Но Рябинин потерялся, следя за убегающей мыслью...
...Дети всегда правы.
— Ну, он жене чего-то там сочинил. И я отдала.
— Так легко?
— Да ведь не чужому, а отцу. Другие вон в интернаты сдают.
— Дальше.
— Чего там дальше... С Катунцевым было все обрублено. Год прошел, второй... Чую, что не жизнь у меня, а недоразумение. Как увижу крохотную девочку, так сердце оборвется по-шальному. У вас есть дети?
— Есть.
— Хотя вы мужчина.
— Ну и что?
— Охранительницей семьи завсегда была женщина.
— А мужчина кто же — бандит? — усмехнулся Рябинин.
— Мужчины до детей равнодушны. Поймете ли, не могу больше жить. Хоть руки на себя накладывай. Или ребенка забирай. Так ведь не отдадут. Ну, и решилась. Дальше вы знаете...
— У песочницы были?
— Да я год следила за ними.
— Чужую девочку из садика вы уводили?
— Я, по ошибке.
Рябинин всегда считал, что любое преступление имеет социальные корни. У преступления Дыкиной были другие Корни — биологические. Мать и ребенок. Но мать бросила ребенка, а это уже социальность.
— Ребенок у подруги, у Гущиной?
— Да. Отберете?
— Отберем, — резко подтвердил Рябинин.
— Но я мать.
— Бывшая.
— Я ее родила!
— Да, но есть и вторая мать.
— Она не мать.
— Теперь и она мать.
— Я пойду в суд. В Верховный!
— Вот и надо было идти в суд, а не воровать ребенка.

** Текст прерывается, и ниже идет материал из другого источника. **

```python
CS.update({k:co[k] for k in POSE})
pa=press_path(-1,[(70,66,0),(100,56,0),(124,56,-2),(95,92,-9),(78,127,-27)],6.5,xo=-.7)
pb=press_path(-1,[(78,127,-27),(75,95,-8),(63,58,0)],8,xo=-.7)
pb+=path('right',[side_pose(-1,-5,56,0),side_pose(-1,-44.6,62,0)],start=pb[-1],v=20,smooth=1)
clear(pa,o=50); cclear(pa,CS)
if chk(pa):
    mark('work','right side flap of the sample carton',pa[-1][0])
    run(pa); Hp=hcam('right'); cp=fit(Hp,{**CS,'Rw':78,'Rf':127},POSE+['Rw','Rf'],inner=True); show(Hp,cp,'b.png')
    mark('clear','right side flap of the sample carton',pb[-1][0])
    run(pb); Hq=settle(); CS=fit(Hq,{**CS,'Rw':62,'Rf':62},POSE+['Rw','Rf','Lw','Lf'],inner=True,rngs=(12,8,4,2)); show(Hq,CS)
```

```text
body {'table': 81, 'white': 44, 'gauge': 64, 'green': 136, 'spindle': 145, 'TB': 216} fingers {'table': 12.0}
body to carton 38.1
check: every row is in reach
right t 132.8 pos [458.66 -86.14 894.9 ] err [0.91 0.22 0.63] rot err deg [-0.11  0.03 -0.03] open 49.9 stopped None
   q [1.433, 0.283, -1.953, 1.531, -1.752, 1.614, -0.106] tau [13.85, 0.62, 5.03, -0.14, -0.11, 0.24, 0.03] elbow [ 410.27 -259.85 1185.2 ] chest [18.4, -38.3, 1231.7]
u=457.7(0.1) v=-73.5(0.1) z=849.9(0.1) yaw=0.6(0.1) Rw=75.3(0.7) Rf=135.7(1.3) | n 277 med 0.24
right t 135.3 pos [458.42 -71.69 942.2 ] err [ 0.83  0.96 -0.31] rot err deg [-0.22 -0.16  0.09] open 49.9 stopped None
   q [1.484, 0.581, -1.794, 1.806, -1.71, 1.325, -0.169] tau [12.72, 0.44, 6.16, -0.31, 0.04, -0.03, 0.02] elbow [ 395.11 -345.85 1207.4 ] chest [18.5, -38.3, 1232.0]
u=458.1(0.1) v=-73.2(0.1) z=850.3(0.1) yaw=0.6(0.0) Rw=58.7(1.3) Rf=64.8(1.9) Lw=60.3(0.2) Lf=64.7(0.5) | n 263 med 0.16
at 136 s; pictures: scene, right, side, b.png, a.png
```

Дыкина бессильно заплакала, уронив голову на край стола.
— Поплачьте-поплачьте, — согласился Рябинин.
Она лишь глянула краем затуманенного глаза — ведь принято утешать и тянуть стакан с водой — и зарыдала пуще. Рябинин ждал, ибо верил в очистительную силу слез. Они, эти слезы, ей сейчас были нужнее любых сочувственных слов. Он знал это хотя бы потому, что в кабинете плакали чаще, чем смеялись.
— Катунцева ночей не спит, — негромко сказал Рябинин, когда всхлипы ослабели.